В статье «Воспоминания 500 русских детей» В.М./Левицкий описал результаты этого своеобразного мероприятия. Авторам сочинений было от 6 до 22 лет. Треть их составляли девочки. По происхождению своему дети и молодые люди принадлежали к самым различным социальным слоям.

Детские воспоминания в основном касались трех важных тем: дом, Россия, семья; годы революции, гражданской войны; приютившая страна. В апреле 1924 года это же задание выполнили еще 200 учащихся других школ русской эмиграции. 

Анализируя трагический жизненный опыт детей эмиграции, педагоги называют три группы фактов, оставивших след в детских душах.

Во-первых, это слом старого уклада жизни, разрушение устойчивого быта. То, что казалось «вековыми устоями русской жизни», бесповоротно распалось на их глазах. Отречение царя от престола, падение монархии не оставило равнодушными никого. Однако самым чувствительным для детей оказался перелом, который произошел в их личной жизни – расставание с родными и близкими, потеря «своей» школы. «Наш старый директор в новой школе мел полы. Старик математик пас коров, а нас учили какие-то дураки». Девочка 13 лет пишет, что отныне ей все стало казаться возможным.

Во-вторых, ужас гражданской войны: дети стали свидетелями самых жестоких убийств. Мальчик 12 лет пишет: «Я видел убийство большевиками и в тот же день сильно заболел. В бреду мне мерещился страшный большевик с кровавыми руками».

В другом сочинении ребенок рассказывает: «Видел я в 11 лет и расстрелы, и повешение, утопление и даже колесование».

Еще одно ужасающее признание: «За эти годы я так привык к смерти, что теперь она не производит на меня никакого впечатления».

Многие дети пережили в России голод, некоторые стали свидетелями людоедства. И если социальный слом потряс детские души, то виденные ими зверства перевернули понятия о добре и справедливости, которые прививались им с детства. «После победы большевиков мне захотелось умереть и не видеть этого мерзкого мира», — пишет шестнадцатилетняя ученица.

В-третьих, в памяти большинства детей запечатлелось, как покидали родину, в каких страшных условиях переселялись в другие страны. Почти все дети уезжали среди всеобщей паники. Многим пришлось быть свидетелями трагических сцен при посадке на пароход. Гимназисты передают в своих повествованиях ощущение бездомности и усиливающееся чувство Родины. «Мне казалось, что я никогда больше не увижу моей дорогой Родины, которую люблю всем моим сердцем, всей душой и без которой не могу жить». «Любовь и вера в Россию — это все наше богатство. Если и это потеряем, то жизнь будет бесцельной», — пишут в сочинениях ученики 8-го класса.

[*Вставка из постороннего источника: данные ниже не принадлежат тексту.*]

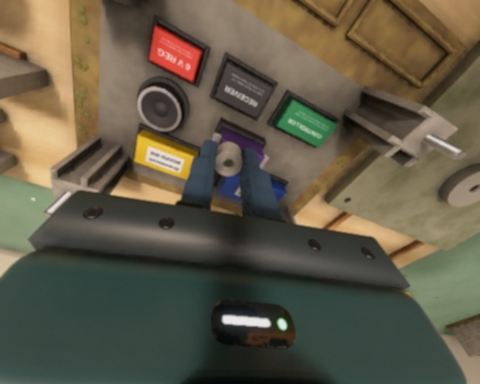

Многие дети ревниво относятся к странам и людям, давшим им приют, не позволяя самим себе, как им кажется, «предавать» Родину даже в мыслях. «Вскоре мы уехали из Египта в Сербию. За эти два месяца я пережила много приятного, но все время чувствовала, что всему этому я была чужая и что родной Петербург с белым снегом и белыми ночами мне дороже всех прелестей юга». Эти дети побывали везде: «После Египта я жил в Париже, Стокгольме и Варшаве»; «Я пробовал в Бразилию ездить. Ехали месяц, пили воду с нефтью, на трубе пекли пышки. Папа заболел кровавым желудком, а я тифом».

О конце скитаний говорят без восторга, пессимизм, посеянный страданием, прорастает в сердце: «Я с радостью ухватился за последнюю надежду — окончить образование. И хоть здесь отдохнуть. Да, отдохнуть. Ведь жизнь прожита, и по сравнению с недавним прошлым все будет ничтожно и мелко».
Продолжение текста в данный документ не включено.